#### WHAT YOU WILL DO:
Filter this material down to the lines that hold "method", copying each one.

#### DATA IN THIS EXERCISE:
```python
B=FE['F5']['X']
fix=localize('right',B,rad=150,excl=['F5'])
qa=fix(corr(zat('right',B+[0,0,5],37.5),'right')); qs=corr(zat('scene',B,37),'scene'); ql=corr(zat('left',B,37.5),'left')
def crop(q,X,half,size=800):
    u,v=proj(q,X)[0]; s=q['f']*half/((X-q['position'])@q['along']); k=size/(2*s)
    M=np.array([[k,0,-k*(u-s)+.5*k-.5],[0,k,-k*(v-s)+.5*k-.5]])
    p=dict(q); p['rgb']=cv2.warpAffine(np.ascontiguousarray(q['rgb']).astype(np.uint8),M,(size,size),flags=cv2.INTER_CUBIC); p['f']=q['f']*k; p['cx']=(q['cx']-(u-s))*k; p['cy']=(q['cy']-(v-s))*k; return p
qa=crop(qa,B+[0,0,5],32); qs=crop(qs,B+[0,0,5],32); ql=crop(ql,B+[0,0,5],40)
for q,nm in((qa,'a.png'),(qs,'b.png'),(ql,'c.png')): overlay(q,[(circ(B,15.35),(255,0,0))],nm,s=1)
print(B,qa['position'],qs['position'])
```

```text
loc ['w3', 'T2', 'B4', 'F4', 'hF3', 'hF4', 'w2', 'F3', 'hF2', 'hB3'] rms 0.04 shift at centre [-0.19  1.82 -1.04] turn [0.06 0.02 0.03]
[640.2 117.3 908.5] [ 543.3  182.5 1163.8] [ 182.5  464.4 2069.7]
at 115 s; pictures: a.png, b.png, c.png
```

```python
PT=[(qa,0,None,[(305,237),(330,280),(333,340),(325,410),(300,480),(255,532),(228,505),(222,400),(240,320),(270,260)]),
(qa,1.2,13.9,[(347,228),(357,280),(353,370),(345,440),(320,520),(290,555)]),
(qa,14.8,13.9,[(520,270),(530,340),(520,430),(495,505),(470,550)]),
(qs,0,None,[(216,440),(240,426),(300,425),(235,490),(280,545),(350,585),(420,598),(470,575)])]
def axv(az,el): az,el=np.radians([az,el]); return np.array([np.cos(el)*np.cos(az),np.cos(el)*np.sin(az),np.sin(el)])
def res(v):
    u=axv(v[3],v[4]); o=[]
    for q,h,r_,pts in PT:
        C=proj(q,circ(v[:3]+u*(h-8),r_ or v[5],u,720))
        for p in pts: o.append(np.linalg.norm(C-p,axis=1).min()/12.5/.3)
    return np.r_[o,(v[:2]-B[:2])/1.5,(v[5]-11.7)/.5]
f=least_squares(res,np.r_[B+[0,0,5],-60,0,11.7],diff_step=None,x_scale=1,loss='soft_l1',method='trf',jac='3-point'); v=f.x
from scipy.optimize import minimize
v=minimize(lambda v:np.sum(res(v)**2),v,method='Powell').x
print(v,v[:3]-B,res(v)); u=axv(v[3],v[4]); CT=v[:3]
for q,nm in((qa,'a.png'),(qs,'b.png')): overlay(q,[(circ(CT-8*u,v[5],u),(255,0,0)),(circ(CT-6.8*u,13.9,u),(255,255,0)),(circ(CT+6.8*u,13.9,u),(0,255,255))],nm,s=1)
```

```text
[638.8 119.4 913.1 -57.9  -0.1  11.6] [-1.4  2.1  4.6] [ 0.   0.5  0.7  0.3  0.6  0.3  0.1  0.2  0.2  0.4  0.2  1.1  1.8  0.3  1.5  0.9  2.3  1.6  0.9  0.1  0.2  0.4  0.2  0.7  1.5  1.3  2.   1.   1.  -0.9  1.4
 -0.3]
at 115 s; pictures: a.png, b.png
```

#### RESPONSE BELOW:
f=least_squares(res,np.r_[B+[0,0,5],-60,0,11.7],diff_step=None,x_scale=1,loss='soft_l1',method='trf',jac='3-point'); v=f.x
v=minimize(lambda v:np.sum(res(v)**2),v,method='Powell').x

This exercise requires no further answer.